Sporting achievements were duly recorded and it was with some pride that the 1921 efforts of Ken Coates were acknowledged in winning the mile and 880 yards - "the first time that Parramatta will figure on the Record List of the Combined High Schools' A.A.A. The main winter sport for boys was soccer - interesting given the subsequent premiership successes of the Parramatta "Eels" in Rugby League and the "Two Blues" in Union. In football and in cricket the name of Louis Benaud (father of Richie and John) figures prominently in the 1920's.

Photographs from the time reveal that girls played basketball (now netball), and were A-grade winners of the hockey and vigoro.


Click to enlarge The School Athletic Carnival - or one event at least - featured on the front page of the Telegraph News Pictorial (27 August 1927).

The PHS School Magazine, curiously, records the results of the sack race only in the "Girls' Events".
The results were: I.Head (1), D.Holmes
(Dorothy Holmes, prefect) (2), E.McLean (3).

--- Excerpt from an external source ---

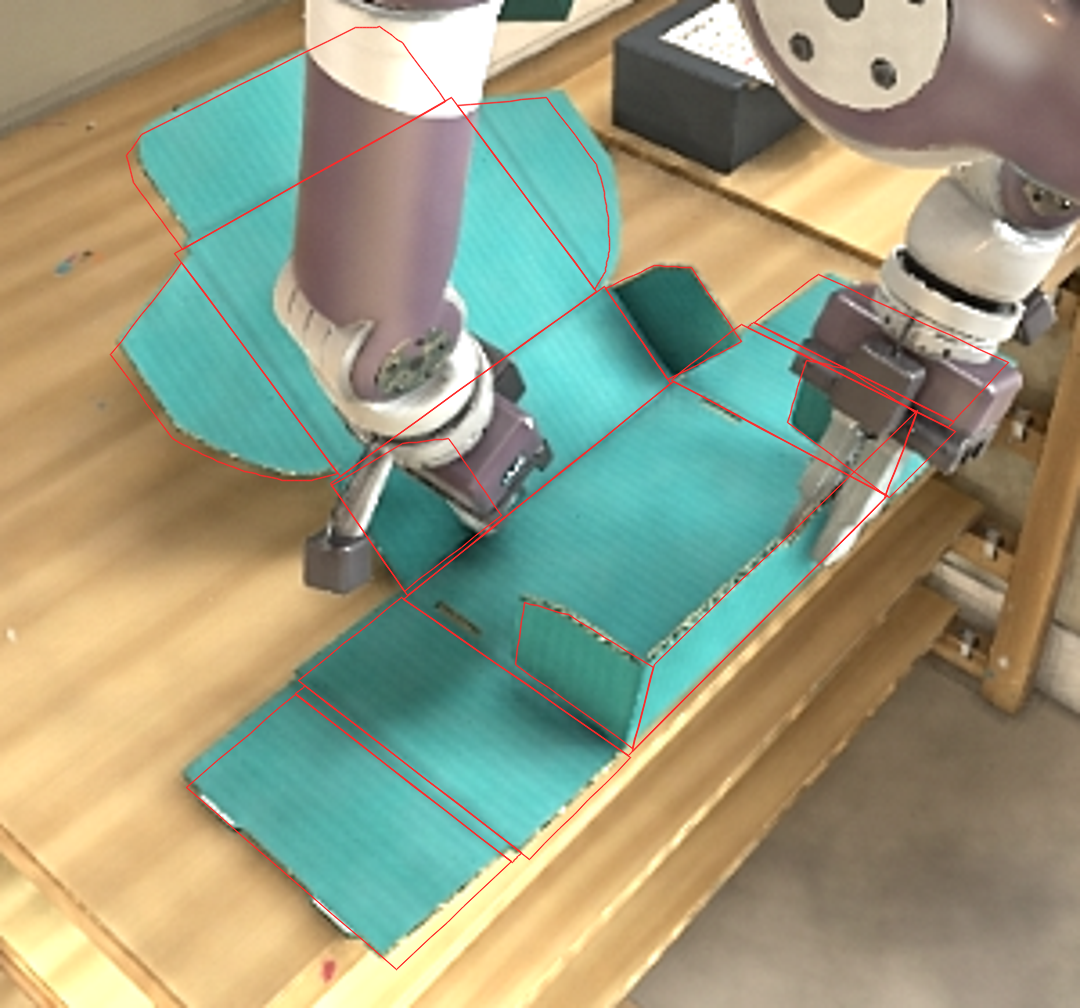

Here is a 1924 sketch of the floorplan of the main building.
Click it to enlarge it. (28k)
Click to enlarge

Paddy Ingram
Paddy Ingram
Parramatta High School, through the sterling efforts of teachers such as Paddy Ingram, had a substantial cultural life. The annual Play Day saw Shakespearean delights presented - the performance of "As You Like It" is vividly described by Mert Potter, remembering not so much the quality of the performance but a biggish boy Scott "prowling about the stage importantly, declaiming about Yellow Stockings and wearing some bright yellow hosiery".
The end of term concert and the 4th-5th dance were also popular. E.Brown remembers the rafters ringing "to the strains of... Walking My Baby Back Home" (and) "Tip-Toe Through the Tulips"... It was E.Brown who also remembers the impact of the Depression with uniforms "darned as a sign of the times".
The 1920's are most noteworthy for the establishment of Parramatta High School as an entity, as no longer a fledgling school but a school which was establishing its tone and tradition. Miss Mackaness, a teacher at the school in the 20's summed it up best when quoting an objective observer from the Teachers College:
"I can always tell a student of Parramatta High School.
There's something about them that makes them stand out."
Mabel Mackaness
Mabel Mackaness

 

 

 

Editor's note: At this point the editor (and web designer) would like to point out a slight divergence in opinion. A usually unimpeachable authority has ascribed the above facility ("lunch at the Woolpack") to another individual, one J.J."Happy" Hudson - Master of the Department of English from 1933 onwards. The same authority went on to describe Tommy as one of particularly sober habits and upright manner.

This mystery is bound to unfold - piece at a time - as this work progresses. ...Ed.